Author | John Saul |
---|---|
Country | United States |
Language | English |
Genre | Thriller, horror |
Media type | |
Pages | 544 |
ISBN | 0-449-00192-X (Omnibus Edition) |
The Blackstone Chronicles is a serialized novel by American horror and suspense author John Saul. The series consists of six installments and takes place in a fictional New Hampshire town called Blackstone. The series has been adapted into both a computer game and graphic novel.
The Blackstone Chronicles follows the lives of several people in the fictional town of Blackstone, New Hampshire. An uninhabited asylum was set to be demolished for a new shopping mall, only for the funding to be withdrawn at the last moment. The series follows a different character each chapter as they receive a "gift" from an anonymous source and the terrible things that happen to the recipient (or those around them) shortly thereafter. The books also follow the character of Oliver Metcalf, editor of the local paper, who had previously grown up on the asylum's grounds and suspects that a single source is behind each of the tragedies that befall the gifts' recipients. The final novel reveals the connection between the various objects and the identity of the mysterious gift-giver.

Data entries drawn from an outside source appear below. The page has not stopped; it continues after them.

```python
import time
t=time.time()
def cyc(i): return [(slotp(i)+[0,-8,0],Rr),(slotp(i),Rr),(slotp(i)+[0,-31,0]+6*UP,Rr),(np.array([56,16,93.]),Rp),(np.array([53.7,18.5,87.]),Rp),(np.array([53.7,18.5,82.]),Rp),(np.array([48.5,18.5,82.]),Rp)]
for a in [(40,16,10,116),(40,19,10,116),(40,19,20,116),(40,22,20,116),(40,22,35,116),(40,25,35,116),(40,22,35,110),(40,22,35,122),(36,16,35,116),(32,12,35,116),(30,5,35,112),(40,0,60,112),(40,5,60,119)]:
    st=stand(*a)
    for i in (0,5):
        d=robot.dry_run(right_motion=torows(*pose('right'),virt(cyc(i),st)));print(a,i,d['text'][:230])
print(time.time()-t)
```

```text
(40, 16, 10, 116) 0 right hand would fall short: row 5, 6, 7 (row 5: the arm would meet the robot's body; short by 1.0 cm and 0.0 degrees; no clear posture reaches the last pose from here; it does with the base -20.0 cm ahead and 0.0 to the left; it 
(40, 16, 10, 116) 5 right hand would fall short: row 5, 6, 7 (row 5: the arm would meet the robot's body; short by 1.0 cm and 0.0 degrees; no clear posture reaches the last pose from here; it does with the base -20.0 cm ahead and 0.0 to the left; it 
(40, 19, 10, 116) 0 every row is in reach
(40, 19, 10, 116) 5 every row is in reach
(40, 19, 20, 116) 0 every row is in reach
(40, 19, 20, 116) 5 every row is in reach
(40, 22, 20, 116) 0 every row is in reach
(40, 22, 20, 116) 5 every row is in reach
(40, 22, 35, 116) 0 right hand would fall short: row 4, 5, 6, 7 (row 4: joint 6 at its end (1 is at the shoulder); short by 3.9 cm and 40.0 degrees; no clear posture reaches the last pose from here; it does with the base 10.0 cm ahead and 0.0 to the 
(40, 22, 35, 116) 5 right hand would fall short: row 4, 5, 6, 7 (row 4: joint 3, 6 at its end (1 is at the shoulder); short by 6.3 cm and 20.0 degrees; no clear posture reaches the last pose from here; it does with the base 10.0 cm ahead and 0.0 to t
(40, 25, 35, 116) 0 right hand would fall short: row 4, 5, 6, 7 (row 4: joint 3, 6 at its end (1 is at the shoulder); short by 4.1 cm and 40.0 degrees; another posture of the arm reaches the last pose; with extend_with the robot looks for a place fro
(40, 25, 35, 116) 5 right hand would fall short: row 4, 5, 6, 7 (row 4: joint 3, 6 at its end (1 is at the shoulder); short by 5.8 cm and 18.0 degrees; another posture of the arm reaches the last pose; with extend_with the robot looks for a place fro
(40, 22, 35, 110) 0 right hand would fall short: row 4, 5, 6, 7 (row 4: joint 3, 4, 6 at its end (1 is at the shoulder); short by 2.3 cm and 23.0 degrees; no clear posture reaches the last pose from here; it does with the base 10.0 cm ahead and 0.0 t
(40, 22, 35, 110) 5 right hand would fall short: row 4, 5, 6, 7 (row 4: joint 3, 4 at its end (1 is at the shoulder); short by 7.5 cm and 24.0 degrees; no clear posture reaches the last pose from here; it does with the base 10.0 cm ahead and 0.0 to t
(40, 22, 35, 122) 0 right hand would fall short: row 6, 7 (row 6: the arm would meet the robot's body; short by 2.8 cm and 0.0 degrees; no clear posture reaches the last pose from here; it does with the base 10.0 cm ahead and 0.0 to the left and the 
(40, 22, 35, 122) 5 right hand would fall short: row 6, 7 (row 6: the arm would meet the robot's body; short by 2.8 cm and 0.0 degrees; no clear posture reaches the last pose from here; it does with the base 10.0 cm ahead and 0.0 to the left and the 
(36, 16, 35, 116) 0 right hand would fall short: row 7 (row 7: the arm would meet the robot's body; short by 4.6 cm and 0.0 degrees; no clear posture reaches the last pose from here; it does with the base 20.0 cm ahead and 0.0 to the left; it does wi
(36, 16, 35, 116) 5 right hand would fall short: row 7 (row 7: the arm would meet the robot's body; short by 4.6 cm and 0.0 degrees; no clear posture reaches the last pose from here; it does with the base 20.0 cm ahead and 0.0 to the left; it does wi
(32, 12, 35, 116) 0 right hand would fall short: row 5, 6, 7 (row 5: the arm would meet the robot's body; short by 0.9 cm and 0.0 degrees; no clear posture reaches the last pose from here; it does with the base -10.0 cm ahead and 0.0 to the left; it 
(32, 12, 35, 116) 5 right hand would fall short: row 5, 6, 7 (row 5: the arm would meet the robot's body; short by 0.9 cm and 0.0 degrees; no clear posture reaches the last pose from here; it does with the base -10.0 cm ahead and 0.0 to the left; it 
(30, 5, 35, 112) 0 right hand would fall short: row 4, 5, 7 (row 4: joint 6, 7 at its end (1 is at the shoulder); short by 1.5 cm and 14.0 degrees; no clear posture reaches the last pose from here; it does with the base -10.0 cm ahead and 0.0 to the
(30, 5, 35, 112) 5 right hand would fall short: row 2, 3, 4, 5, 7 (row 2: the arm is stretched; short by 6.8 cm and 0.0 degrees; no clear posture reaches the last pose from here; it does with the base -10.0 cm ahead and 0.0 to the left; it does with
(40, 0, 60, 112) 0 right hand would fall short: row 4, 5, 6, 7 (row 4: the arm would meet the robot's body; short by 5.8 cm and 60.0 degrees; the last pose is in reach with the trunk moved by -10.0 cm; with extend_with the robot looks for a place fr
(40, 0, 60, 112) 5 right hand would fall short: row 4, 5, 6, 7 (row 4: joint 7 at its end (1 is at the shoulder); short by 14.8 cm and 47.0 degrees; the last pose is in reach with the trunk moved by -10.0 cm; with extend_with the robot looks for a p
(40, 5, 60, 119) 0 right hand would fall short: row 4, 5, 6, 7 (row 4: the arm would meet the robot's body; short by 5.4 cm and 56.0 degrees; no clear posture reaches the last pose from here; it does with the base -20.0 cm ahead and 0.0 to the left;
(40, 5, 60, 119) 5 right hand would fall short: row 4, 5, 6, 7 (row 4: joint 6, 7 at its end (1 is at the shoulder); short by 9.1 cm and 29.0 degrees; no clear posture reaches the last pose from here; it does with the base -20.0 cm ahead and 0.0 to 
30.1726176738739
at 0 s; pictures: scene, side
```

The series was later reprinted in an omnibus edition as The Blackstone Chronicles: The Serial Thriller Complete in One Volume! ( ISBN 0-449-00192-X, 544 pages).
In 1998 Mindscape published a multimedia computer game developed by Legend Entertainment. The game, titled John Saul's Blackstone Chronicles: An Adventure in Terror , is a sequel to the novels and takes place several years after the sixth book. The game follows Oliver Metcalf (the main protagonist of the novels) as he attempts to find his missing son Joshua, who has been hidden somewhere in the Blackstone Asylum by Malcolm Metcalf, Oliver's seemingly dead father. The object of play is to rescue Joshua and uncover the elder Metcalf's agenda. Malcolm Metcalf was voiced by Henry Strozier.
Critical reception for the game was mixed to negative, with GameSpot giving the game a rating of 5.5 and writing "The Blackstone Chronicles isn't a bad game. It's just average to a fault". [1]
In 2011 a graphic novel adaptation of John Saul's Blackstone Chronicles by Bluewater Productions was announced, with the first issue having a November 2011 release date. [2]
The Blackstone Chronicles was at one point licensed by ABC for a six-hour miniseries to air in 1998, [3] [4] but plans for the TV adaptation fell through.